A advogada da empresária Eliana Tranchesi, dona da loja Daslu, informou, por meio de nota, que deve entrar ainda nesta quinta-feira com um pedido de habeas-corpus na Justiça Federal, para tentar reverter a prisão de sua cliente. A criminalista Joyce Roysen considerou “excêntrica” e “injusta” a ordem de prisão, resultado, segundo ela, de um “julgamento errôneo”. Eliana Tranchesi foi presa pela Polícia Federal (PF) nesta manhã, em cumprimento ao mandado expedido pela juíza Maria Isabel do Prado, da 2ª Vara Federal de Guarulhos.

A prisão foi determinada pela juíza após a condenação da empresária pelos crimes de formação de quadrilha, contrabando e falsificação de documentos, descobertos na Operação Narciso, deflagrada em 2005. Na época, Eliana foi detida pela PF. Segundo a polícia, os produtos comercializados na Daslu eram comprados de empresas importadoras que subfaturavam o preço das mercadorias com o objetivo de reduzir a incidência do Imposto de Importação. O Ministério Público Federal calculou em US$ 10 milhões o valor que teria sido sonegado.

A advogada da empresária informou ainda que não teve acesso ao pedido de prisão. Segundo ela, a condenação de Eliana Tranchesi no processo é “absolutamente injusta e desprovida de racionalidade”.

“Lamentamos que as pressões exercidas pela acusação desde o início do processo tenham obtido êxito em induzir um julgamento errôneo”, informou na nota. “Vamos entrar com pedido de habeas-corpus e estamos certos de que Eliana Tranchesi terá sua liberdade imediatamente devolvida pelo Poder Judiciário.” “Ha um fato que torna a prisão ainda mais cruel: como é sabido, Eliana está novamente enfrentando um momento difícil na sua luta contra o câncer. No último sábado ela realizou mais uma sessão de quimioterapia, está fragilizada, e deverá se submeter periodicamente a novas sessões”, complementou a advogada.
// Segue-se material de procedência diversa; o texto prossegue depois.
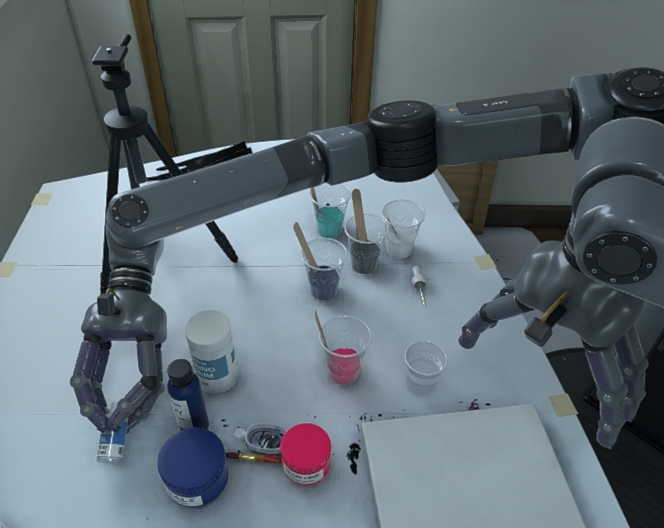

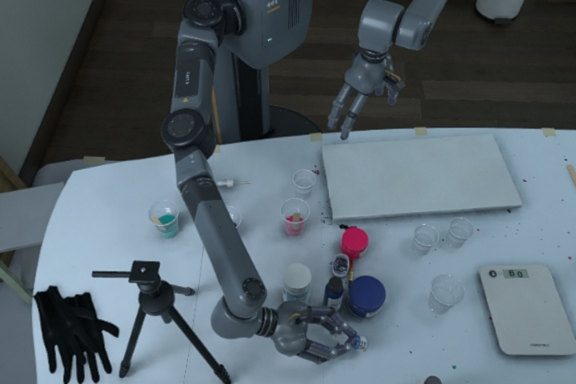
De acordo com o Ministério Público Federal de São Paulo, também foram condenados e presos o irmão de Eliana, Antônio Carlos Piva de Albuquerque, e o ex-diretor financeiro da Daslu Celso de Lima. A assessoria de imprensa da Justiça Federal, até as 11h, não havia divulgado o teor da decisão da juíza Maria Isabel do Prado.

A assessoria de imprensa da PF informou que outras quatro pessoas que tiveram ordens de prisão expedidas são consideradas foragidas. Pelo menos 30 policiais federais foram deslocados para tentar encontrá-las. Como não se trata de uma nova operação, não devem ser feitas buscas no prédio da Daslu, na zona sul de São Paulo.

Segundo a PF, Eliana foi levada diretamente para a Penitenciária Feminina do Carandiru, onde deve permanecer presa. O irmão dela e o ex-diretor financeiro devem ser levados para a Penitenciária de Pinheiros.

Partidos Políticos negam aceite de dinheiro da Camargo Corrêa

Partidos políticos citados na Operação Castelo de Areia negaram envolvimento com o recebimento ilegal de recursos da construturora Camargo Corrêa. A lista de partidos está citada na decisão do juiz Fausto De Sanctis, da 6ª Vara Criminal de São Paulo, que autorizou os mandados de prisão e busca e apreensão solicitados pelo Ministério Público Federal (MPF).

 

Procuradas por Terra Magazine, as assessorias das presidências do PSDB, com o senador Sérgio Guerra, e do PSB, com o governador Eduardo Campos, responderam que só vão se pronunciar por meio de nota oficial. A assessoria do PP também enviou uma nota oficial. Seguem os pronunciamentos:

PSDB: “Em diversas campanhas eleitorais, o PSDB recebeu doações da empresa Camargo Corrêa. Todas dentro do que determina a lei e declaradas ao Tribunal Superior Eleitoral (TSE), conforme prestações de contas que estão disponíveis inclusive na Internet. O PSDB desconhece que qualquer empresa ou doador tenha atuado fora dos limites legais e condena tal procedimento”.

PSB: “O Diretório Nacional do Partido Socialista Brasileiro (PSB) informa que a legenda apenas recebe contribuições do Fundo Partidário, dos seus filiados e de empresas brasileiras, em conformidade com os termos da legislação eleitoral.Todas as doações recebidas constam das prestações de contas remetidas ao Tribunal Superior Eleitoral (TSE) e disponíveis naquele órgão. O PSB Nacional desconhece qualquer doação irregular e condena este tipo de prática”.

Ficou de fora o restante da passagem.